Domani sera nel freddo artico di Siena andrà in scena l’andata dell’atipica semifinale di Coppa Italia tra i bianconeri di casa e il Napoli di Walter Mazzarri, il primo atto di un doppio confronto che potrebbe significare la possibilità di giocarsi un trofeo a Roma fra qualche mese e l’accesso alle competizioni europee per la stagione prossima. Ovvio dunque che le squadre in campo si daranno battaglia, seppur con spirito diverso: per la banda di mister Sannino, che è giunta a giocarsi questa partita dopo le vittorie contro Torino (in casa), Cagliari, Palermo e Chievo (tutte in trasferta) ci sarà spazio per un fitto turn-over per non perdere di vista il campionato (lunedì nella città del Palio arriverà la Roma), anche se l’occasione di sognare in grande non può non solleticare i supporters della Robur; il Napoli invece vuole mettere in bacheca il primo trofeo dell’era De Laurentiis, assicurarsi l’Europa nonostante il cammino zoppicante in campionato, in attesa delle notti Champions contro il Chelsea.

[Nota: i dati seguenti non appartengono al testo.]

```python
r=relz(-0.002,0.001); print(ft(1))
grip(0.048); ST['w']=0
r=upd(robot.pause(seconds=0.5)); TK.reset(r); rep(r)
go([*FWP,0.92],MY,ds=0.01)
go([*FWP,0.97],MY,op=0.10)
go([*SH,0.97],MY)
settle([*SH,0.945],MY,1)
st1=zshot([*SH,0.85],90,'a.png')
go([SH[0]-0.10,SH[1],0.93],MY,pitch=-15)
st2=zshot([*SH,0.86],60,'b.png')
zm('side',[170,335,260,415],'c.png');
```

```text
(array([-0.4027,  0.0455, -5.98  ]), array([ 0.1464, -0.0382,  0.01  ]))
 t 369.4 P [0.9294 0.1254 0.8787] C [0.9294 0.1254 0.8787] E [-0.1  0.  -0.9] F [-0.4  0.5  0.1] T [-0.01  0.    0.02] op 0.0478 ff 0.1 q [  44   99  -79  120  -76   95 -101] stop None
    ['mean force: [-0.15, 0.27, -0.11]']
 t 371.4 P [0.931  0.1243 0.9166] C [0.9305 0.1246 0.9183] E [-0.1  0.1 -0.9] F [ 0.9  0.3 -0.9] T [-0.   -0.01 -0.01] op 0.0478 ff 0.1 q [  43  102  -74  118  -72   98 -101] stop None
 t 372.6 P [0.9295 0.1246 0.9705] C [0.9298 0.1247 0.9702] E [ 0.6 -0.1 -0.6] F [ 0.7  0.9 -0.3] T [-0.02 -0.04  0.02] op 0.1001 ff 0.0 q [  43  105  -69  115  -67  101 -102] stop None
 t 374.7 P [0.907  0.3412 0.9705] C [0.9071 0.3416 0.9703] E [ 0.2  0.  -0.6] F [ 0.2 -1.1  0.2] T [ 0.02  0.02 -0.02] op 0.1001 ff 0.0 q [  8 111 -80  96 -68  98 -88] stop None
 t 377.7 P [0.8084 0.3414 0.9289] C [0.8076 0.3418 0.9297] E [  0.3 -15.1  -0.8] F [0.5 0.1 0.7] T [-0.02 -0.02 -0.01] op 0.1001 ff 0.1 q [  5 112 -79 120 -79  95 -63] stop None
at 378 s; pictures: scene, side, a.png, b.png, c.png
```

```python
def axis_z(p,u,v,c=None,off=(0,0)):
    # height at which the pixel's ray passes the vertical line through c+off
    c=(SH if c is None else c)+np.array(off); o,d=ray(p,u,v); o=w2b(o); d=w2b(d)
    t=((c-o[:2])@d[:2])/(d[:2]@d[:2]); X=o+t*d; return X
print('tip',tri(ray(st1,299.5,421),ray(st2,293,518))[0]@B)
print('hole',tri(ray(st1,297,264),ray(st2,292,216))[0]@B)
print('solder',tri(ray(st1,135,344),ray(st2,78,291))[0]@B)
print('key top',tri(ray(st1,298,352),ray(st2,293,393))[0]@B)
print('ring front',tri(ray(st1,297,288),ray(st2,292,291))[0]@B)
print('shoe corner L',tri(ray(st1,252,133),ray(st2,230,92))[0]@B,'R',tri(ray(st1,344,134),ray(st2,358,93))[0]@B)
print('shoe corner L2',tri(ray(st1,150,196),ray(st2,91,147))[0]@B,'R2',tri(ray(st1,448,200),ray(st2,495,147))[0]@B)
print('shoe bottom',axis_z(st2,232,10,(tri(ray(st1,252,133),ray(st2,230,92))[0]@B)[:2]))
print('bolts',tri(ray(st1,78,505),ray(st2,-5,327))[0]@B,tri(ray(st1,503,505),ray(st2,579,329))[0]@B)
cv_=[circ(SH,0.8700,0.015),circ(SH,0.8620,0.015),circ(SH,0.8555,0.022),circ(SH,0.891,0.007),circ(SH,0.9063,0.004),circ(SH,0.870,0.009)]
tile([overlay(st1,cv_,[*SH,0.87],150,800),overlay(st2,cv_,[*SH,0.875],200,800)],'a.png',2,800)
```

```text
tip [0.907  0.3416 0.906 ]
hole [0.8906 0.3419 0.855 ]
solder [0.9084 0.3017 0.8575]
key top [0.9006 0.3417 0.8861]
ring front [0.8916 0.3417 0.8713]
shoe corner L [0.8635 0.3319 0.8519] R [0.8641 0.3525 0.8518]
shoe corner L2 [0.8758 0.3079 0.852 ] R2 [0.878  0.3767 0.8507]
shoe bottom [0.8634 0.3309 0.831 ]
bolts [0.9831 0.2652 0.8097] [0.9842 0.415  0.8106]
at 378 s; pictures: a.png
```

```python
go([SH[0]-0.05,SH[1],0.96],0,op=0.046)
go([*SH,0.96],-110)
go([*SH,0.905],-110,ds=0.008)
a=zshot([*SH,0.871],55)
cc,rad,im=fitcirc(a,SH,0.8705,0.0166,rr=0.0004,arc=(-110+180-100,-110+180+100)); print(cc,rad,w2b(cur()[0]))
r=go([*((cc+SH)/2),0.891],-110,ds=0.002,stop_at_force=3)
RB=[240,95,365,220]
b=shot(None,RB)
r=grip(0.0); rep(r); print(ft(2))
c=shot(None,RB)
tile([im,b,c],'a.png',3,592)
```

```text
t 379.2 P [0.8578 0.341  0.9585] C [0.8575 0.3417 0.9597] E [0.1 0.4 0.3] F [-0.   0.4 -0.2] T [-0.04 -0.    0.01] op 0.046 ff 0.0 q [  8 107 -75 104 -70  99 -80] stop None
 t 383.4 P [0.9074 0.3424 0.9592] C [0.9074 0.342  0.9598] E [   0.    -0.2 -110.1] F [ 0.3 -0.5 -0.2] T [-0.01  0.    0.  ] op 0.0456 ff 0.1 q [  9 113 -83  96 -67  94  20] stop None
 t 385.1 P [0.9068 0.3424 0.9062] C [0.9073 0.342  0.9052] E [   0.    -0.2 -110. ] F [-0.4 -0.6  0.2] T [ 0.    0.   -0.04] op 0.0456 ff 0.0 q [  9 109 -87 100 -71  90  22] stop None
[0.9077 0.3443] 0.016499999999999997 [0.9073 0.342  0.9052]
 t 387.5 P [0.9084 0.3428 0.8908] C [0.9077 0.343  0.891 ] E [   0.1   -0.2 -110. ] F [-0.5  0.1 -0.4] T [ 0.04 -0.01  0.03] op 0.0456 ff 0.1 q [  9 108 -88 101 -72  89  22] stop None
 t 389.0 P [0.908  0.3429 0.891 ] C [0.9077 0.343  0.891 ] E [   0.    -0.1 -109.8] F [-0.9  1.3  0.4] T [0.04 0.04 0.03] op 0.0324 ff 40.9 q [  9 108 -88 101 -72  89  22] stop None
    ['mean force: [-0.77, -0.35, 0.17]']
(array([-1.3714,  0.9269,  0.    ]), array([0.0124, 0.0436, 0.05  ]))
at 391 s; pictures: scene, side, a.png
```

Insomma, per riassumere la situazione possiamo dire che da un lato ci sarà la sfrontatezza e la voglia di continuare a stupire del Siena, dall’altro la necessità di pensare e di giocare da grande squadra del Napoli che di sicuro non vorrà fare brutta figura. Concetto espresso e ribadito dal mister dei senesi Giuseppe Sannino nella conferenza stampa della vigilia:

“Siamo arrivati a un appuntamento così importante per il Siena e per tutta la città quasi senza accorgercene, vorrei che continuassimo con questo spirito, senza pensare ad altro che alla partita. Ci giochiamo questa semifinale contro una squadra molto forte che sta facendo cose straordinarie in Champions League ma sicuramente tiene molto anche alla Coppa Italia. Sarà l’occasione perché quei ragazzi che magari hanno trovato meno spazio in campionato possano dimostrare qualcosa di importante. E’ normale che io pensi anche alla partita di lunedì con la Roma, perché comunque per noi l’obiettivo principale resta la salvezza. Napoli in formato campionato? Per noi cambia poco e non solo perché chiunque giochi è comunque un campione, ma soprattutto perché noi dobbiamo pensare soprattutto alla nostra prestazione e al nostro modo di stare in campo, affrontando la partita nel modo giusto”.

Come suo solito prima delle partite di Coppa Italia, il tecnico dei campani Walter Mazzarri lascia la parola a un suo giocatore; ha fatto così contro il Cesena e contro l’Inter, la cosa si ripete contro il Siena e perciò analizza la sfida il centrocampista Walter Gargano:

“Il pareggio sofferto ottenuto al Franchi in campionato non ci condizionerà. Rispetto a venti giorni fa dobbiamo fare meglio. Troveremo una squadra chiusa, sarà una partita difficile. Abbiamo sfatato il tabù Inter nei quarti e adesso non abbiamo intenzione di fermarci. Siamo un gruppo che sta insieme da tanti anni, la nostra è stata una crescita costante ed ora sarebbe bellissimo riuscire a vincere qualcosa”.

E sulla flessione in termini di risultati del Napoli, l’uruguaiano non glissa e cerca di spiegarne le motivazioni:

“Ormai ci conoscono tutti, sono riusciti a capire il gioco che facciamo e quindi stiamo lavorando per trovare soluzioni alternative. A volte per la stanchezza mentale, cui non eravamo abituati, non riusciamo ad esprimerci al meglio”.

Effettivamente quando le due squadre si sono incontrate in campionato meno di un mese fa, Sannino imbrigliò gli avversari con uno schema speculare: i bianconeri, abituati a 4-4-2 puro, scesero in campo con un 3-5-2 che disorientò e non poco Mazzarri. Così domani il copione dovrebbe ripetersi; queste le probabili formazioni della sfida:

SIENA ( 3 – 5 – 2 ): Pegolo; Terzi, Contini, Belmonte; Angelo, Gazzi, Vergassola, Giorgi, Mannini; Reginaldo, Gonzalez. A disposizione: Farelli, Del Grosso, Pesoli, Codrea, Rossi, Bogdani, Larrondo. All: Sannino
NAPOLI ( 3 – 5 – 2 ): De Sanctis; Campagnaro, Cannavaro, Britos; Maggio, Inler, Dzemaili, Hamsik, Dossena; Pandev; Cavani. A disposizione: Rosati, Fernandez, Aronica, Zuniga, Gargano, Lavezzi, Vargas. All: Mazzarri.